Lisa Gold

Job title: 
Lecturer, Teacher Special Program, Balinese Gamelan
Research interests: 

Lisa Gold is a Lecturer at the University of California at Berkeley where she earned her Ph.D. in Ethnomusicology with a specialization in Balinese and Javanese music in ritual & theater, gamelan gender wayang, and shadow puppetry. Other research interests include transmission and communicability, folklore, instrumental and vocal music of Ireland and the UK, oral performance and improvisation, music and space and place, mediatization, performance eco-systems, and musical analysis. She is a member of Gamelan Sekar Jaya, Gamelan Sari Raras, and ShadowLight. She has performed and conducted extensive ongoing research in Bali and the U.S. since 1981, and is the author of Music in Bali: Experiencing Music, Expressing Culture (Oxford University Press Global Music Series, 2005), and a number of articles and book chapters. These include “Music in Bali: The Sound World of a Balinese Temple Ceremony,” in Global Music Cultures: An Introduction to World Music (Oxford University Press, 2021), the Bali article in the New Grove Dictionary of Music and Musicians, a chapter in Performing Arts in Postmodern Bali: Changing Interpretations, Founding Traditions. (Graz Studies in Ethnomusicology 2013), “Musical Expression in the Gender Wayang Repertoire: A Bridge Between Narrative and Ritual,” in, Danker Schaareman, ed, Balinese Music in Context (Basel: Amadeus, Forum Ethnomusicologicum 4), a published paper presented at the International Seminar and Festival of Indonesian Music, Smithsonian Institution, Washington DC  (2016, https://asia.si.edu/essays/article-gold/) and a dissertation on the relationship between theater and ritual in Balinese shadow puppetry (1998), based on close work spanning decades with dynamic leading performers from former times. She is currently  recasting this work as a monograph in light of her ongoing research in Bali on the contemporary situation of transmission of musical and wayang knowledge that spans a century of performance. Her recent studies have also taken her deeply into the study of traditional Irish flute performance and transmission.
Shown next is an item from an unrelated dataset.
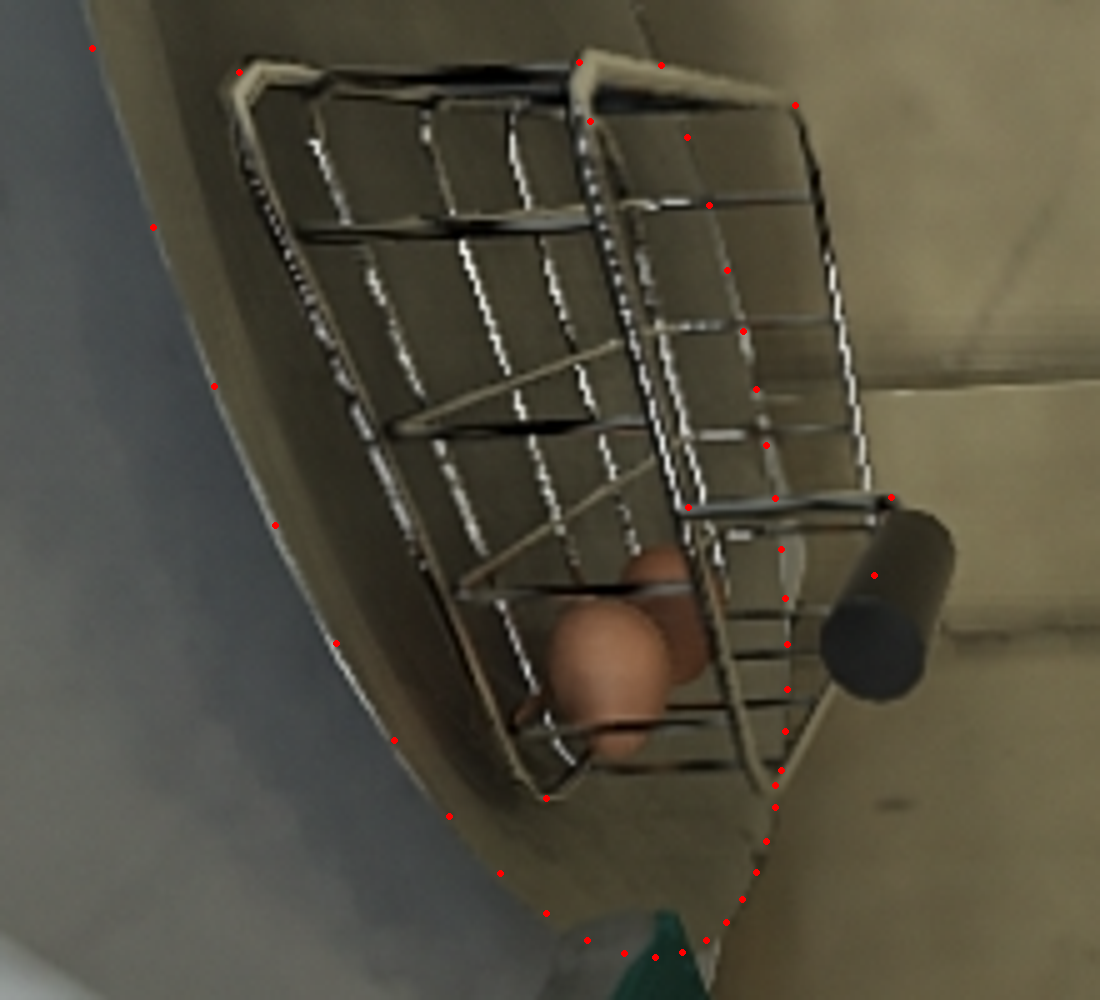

Lisa continues to give scholarly lectures and presentations, including “Balinese Gender Wayang: Musical Knowledge, Innovation, and Transmission from Zaman Dulu (a Bygone Era) to the Present,” Nusantara Gamelan Masters Guest Lecture Series, Buffalo, NY. https://nusantaraarts.com/guest-lecture-series/.

Courses Lisa has enjoyed teaching include Music and Theater of Southeast Asia, Music of Bali, Music, Ritual and Theater of Bali and Java, and Music in Ritual and Festival Soundscapes (case studies worldwide), along with the Balinese Gamelan performance ensemble where she directs an annual Hertz Hall noon concert. She believes in integrating performance and creative projects in her lecture courses so that students have experiential learning.